The violence of empires can destroy more than peoples and buildings; memories, histories, can be demolished too
.

German-speaking peoples had lived in East Prussia, Silesia, Bohemia, Ruthenia, for many centuries. They were part of the European mosaic ripped apart in the 20th century by Hitler and Stalin, with some complicity of the Western nations too
.

In 1945, German parts of Poland simply vanished, not just the people, and much of what they had built over the ages, but their histories. Memories were erased, new histories invented. Königsberg, the capital of Prussia, became Kaliningrad, part of the Soviet Union. After the collapse of the Soviet Union, in 1991, Kaliningrad became an orphan of history, a concrete mess with almost nothing left to remind people what came before
.

—I.B
.

1.

IN DAYTIME, THE
main avenues of Kaliningrad—wide enough to allow ten tanks abreast to pass a reviewing stand—are half deserted. Traffic is sparse. Before the Russians took it over in 1945, this ice-free Baltic seaport was the ancient German city of Königsberg, the historic capital of East Prussia and one of the more attractive towns of the German empire. Recently there has even been talk of Germany taking the city back. But now the barren monotony and inhuman scale of Communist urban planning make Kaliningrad—the phantom of a city without any visible center—possibly one of the ugliest places in the world. Four hundred thousand inhabitants—70 percent transient sailors, fishermen, and members of the Russian armed forces and their dependents—live here in monotonous apartment blocks, crumbling mountain ranges of tar and cement and peeling plaster, gray on gray.

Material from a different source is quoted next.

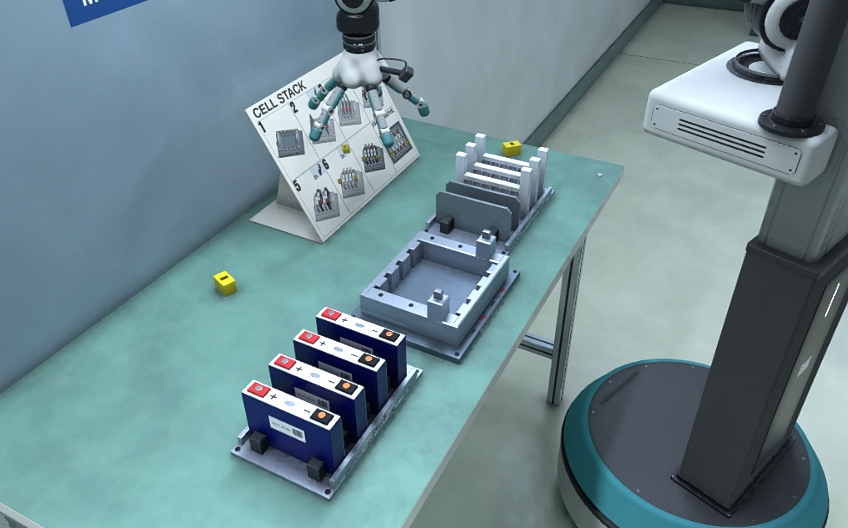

The public squares, as in most cities built by the Soviets after the war, are vast, each large enough to accommodate almost the entire population. Loudspeakers left over from the old Communist public-address system still dangle from their poles. There are no mass rallies nowadays and the loud-speakers are rarely if ever used. But the statue of M.I. Kalinin, a former president of the Soviet Union (he is said to have sent his own wife to the Gulag), is still standing in a vast square outside the railroad station. The city was named for him in 1945 after its capture by the Red Army in fierce street fighting with the Wehrmacht and its annexation by the Soviet Union. A giant statue of Lenin is also still standing on Ploshchad Pobedy (Victory Square)—the former Adolf-Hitler-Platz.